We recommend using `conda` to install FlyingSquid, and then you can install
Liger:
```
git clone https://github.com/HazyResearch/flyingsquid.git

cd flyingsquid

conda env create -f environment.yml
conda activate flyingsquid

pip install -e .

cd ..

git clone https://github.com/HazyResearch/liger.git

cd liger

pip install -e .
```

## Running Liger
1. Put the path to your pretrained embeddings in the respective dataset config file in [configs](https://github.com/HazyResearch/liger/tree/main/configs). We provide the pretrained embeddings for the spam dataset to run our examples. If the directory of the L and Y matrices is different from the embeddings, put the path in the `data_path` field in yaml (refer to [tennis.yaml](https://github.com/HazyResearch/liger/blob/main/configs/tennis.yaml)).

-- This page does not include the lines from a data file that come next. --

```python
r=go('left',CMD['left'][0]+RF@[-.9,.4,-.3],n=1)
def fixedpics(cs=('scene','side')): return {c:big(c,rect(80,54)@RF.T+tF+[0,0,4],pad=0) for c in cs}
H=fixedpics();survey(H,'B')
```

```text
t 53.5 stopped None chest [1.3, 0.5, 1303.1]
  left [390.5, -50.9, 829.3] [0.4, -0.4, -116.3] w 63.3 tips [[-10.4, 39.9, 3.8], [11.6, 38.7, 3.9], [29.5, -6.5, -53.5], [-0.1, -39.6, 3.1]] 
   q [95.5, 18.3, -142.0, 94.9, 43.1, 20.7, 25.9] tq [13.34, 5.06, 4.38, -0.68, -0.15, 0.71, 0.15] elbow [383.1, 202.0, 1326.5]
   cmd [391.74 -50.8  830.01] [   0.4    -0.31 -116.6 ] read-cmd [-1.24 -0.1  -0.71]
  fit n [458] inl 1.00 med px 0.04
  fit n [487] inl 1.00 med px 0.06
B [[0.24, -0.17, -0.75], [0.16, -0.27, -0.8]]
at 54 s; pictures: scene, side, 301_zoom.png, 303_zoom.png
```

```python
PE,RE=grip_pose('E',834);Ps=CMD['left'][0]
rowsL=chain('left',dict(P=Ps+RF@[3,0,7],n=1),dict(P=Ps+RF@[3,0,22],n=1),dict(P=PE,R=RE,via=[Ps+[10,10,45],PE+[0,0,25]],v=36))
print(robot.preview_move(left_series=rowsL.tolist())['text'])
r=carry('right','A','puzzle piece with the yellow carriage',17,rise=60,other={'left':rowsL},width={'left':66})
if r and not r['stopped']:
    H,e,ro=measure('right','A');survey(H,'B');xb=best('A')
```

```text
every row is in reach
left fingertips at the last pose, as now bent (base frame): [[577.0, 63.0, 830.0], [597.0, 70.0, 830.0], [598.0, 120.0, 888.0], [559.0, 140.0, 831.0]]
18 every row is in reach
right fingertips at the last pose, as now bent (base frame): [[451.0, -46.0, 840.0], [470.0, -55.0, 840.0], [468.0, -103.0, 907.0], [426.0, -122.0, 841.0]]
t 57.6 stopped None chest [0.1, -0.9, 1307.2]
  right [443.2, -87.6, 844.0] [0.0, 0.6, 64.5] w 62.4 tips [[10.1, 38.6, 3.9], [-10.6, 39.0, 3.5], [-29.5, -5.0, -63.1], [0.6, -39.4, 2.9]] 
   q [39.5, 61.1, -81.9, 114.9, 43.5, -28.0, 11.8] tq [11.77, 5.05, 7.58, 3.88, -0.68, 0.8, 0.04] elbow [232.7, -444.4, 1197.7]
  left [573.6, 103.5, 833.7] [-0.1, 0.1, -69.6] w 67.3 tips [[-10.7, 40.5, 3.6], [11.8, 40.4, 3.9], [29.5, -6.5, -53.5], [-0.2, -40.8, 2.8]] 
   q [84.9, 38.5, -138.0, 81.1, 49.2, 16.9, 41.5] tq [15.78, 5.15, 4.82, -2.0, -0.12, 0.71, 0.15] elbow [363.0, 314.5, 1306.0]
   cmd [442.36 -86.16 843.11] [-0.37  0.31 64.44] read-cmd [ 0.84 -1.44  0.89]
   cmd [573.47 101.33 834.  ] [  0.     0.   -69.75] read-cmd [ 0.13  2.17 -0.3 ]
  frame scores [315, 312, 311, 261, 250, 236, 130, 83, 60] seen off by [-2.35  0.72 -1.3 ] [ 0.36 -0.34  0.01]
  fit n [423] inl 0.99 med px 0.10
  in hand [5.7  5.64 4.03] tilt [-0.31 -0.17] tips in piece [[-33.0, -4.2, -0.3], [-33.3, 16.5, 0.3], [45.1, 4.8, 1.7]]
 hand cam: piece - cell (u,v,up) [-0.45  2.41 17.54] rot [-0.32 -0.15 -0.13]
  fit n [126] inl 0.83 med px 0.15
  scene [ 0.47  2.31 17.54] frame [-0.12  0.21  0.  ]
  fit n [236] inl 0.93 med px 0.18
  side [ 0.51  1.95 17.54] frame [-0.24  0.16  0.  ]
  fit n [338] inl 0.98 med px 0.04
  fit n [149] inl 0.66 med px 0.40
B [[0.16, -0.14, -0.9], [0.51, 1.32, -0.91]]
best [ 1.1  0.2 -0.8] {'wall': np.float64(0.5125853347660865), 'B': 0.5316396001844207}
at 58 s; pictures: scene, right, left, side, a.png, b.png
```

2. We provide [notebook example](https://github.com/HazyResearch/liger/blob/main/liger_example.ipynb) that you can directly run. We also provide a [python script](https://github.com/HazyResearch/liger/blob/main/run_liger.py) that you can run with the following command:
```
python run_liger.py -c configs/spam.yaml
```
To run for other datasets, change `configs/spam.yaml` to the dataset config instead.

3. You can run the python script and notebook for other datasets, but you need to put the pretrained embeddings path (and data path) in the config file. If you want to add more datasets, you can add you own dataset config.